Simple enough, right? Let’s change the game slightly. This time, I flip two fair coins–one in each hand–and you guess “heads” or “tails”. If you guess “heads”, I reveal the coin in my right hand and keep the one in my left hand hidden. Otherwise, if you guess “tails”, I’ll reveal the left coin while concealing the coin in my right hand. You win if the coin that I reveal matches your guess.

Let’s denote these two versions of the game as V1 and V2 respectively. It’s not so hard to see that in this second case with V2, your chance of winning is still 50%. If you guess “heads”, there is a 50% chance that the coin in my right hand landed on heads. If you guess “tails”, there is a 50% chance that the coin in my left hand landed on tails. In fact, from your perspective, V2 of this game might as well have been identical to V1. Whether I flipped one or two coins behind my back had no impact on the outcome of the game. After all, you only get to see one of the coins, and both coins function identically. Is there even a difference between these two scenarios? Perhaps philosophically?

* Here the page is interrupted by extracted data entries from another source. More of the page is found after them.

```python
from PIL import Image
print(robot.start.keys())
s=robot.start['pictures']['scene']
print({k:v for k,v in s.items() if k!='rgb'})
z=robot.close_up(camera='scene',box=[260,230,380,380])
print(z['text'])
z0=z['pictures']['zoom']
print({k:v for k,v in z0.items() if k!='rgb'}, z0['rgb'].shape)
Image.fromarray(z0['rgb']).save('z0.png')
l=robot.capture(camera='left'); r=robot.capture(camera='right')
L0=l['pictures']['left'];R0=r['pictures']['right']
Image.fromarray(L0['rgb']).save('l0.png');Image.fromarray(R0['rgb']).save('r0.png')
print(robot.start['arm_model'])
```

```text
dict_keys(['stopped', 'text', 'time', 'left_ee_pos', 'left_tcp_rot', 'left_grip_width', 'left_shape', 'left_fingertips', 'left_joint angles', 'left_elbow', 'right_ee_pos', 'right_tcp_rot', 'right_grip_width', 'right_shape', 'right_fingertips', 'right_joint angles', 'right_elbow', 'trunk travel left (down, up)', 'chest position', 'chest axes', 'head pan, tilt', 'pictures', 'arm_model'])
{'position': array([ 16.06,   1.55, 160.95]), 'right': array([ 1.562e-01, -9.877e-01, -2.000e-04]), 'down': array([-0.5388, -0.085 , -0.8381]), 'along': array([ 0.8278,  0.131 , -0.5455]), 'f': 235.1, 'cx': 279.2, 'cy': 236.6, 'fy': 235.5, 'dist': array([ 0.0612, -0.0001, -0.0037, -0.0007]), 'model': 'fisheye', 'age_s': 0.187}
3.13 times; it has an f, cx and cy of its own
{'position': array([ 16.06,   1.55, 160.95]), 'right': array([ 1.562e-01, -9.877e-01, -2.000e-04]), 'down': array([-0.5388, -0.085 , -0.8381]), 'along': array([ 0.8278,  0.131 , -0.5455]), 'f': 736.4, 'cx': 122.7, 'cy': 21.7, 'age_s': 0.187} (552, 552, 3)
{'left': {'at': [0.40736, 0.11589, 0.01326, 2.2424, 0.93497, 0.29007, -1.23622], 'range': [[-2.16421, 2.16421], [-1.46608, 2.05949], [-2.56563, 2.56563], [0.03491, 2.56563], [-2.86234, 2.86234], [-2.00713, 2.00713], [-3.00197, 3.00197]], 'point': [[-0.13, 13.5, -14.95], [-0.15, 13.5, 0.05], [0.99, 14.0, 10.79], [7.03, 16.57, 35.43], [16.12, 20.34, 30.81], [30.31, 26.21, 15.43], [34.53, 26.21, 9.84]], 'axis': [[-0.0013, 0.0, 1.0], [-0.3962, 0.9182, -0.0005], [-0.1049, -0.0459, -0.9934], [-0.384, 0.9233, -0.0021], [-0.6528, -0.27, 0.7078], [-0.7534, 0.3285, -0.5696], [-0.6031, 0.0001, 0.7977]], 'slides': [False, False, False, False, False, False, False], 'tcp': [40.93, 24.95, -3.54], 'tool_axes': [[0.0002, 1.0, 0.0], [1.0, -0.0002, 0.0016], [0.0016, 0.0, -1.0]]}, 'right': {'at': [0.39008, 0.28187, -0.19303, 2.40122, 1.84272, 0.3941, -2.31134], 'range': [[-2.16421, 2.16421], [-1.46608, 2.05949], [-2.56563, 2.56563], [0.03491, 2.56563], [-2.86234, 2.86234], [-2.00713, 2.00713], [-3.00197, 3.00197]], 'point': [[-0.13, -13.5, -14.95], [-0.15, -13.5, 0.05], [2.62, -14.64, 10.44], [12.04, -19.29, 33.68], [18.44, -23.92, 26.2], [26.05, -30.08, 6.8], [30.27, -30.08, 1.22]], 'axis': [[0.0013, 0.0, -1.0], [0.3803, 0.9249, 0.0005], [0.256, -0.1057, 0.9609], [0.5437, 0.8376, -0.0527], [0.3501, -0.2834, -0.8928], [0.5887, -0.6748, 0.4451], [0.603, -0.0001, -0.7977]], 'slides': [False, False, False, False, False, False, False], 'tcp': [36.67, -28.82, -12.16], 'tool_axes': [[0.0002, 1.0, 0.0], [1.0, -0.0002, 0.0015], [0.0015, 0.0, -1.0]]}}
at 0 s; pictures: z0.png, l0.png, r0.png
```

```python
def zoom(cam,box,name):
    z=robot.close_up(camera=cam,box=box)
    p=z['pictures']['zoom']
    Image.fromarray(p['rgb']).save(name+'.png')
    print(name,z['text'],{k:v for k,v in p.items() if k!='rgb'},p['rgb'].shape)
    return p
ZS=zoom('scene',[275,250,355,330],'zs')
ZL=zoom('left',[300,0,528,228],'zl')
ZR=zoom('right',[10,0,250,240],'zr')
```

To answer that question in a more interesting manner, let’s say you have a time machine. Suppose we played V1 and you bet your life savings. You guessed “tails”, but after I revealed the coin, it turned out to be “heads”. Now you’ve lost your entire life savings. However, by seeing that the coin was revealed to be “heads”, you’ve learned some helpful information. Notably, you know that if you had guessed “heads” instead, you would have won. There’s no chance or doubt involved once you see the result. Since I flipped the coin before your guess, it’s guaranteed that the coin would have revealed to be “heads” irrespective of your guess. Fortunately, with your convenient time machine, you can travel back to the point when you made your guess and switch it to earn back double your life savings.

What if we had played V2 instead? Suppose you guessed “tails”, and the outcome was “heads”, so you lost your life savings. Would you have fared better if you had guessed “heads” instead? It turns out, by the simple fact that I flipped two coins instead of one, knowing that the result was “heads” doesn’t tell you anything about what would have happened if you had guessed “heads” instead of “tails”. You know that the left coin flipped to “heads”, but that doesn’t tell you anything about the coin in my right hand, which is the coin I would have revealed if you had guessed “heads” instead. Both were flipped independently and don’t affect each other. Sure, you might as well use your time machine to go back and change your guess to “heads” anyway, but your chances of winning are still 50%. Your chances of winning are no better than just playing again without using the time machine.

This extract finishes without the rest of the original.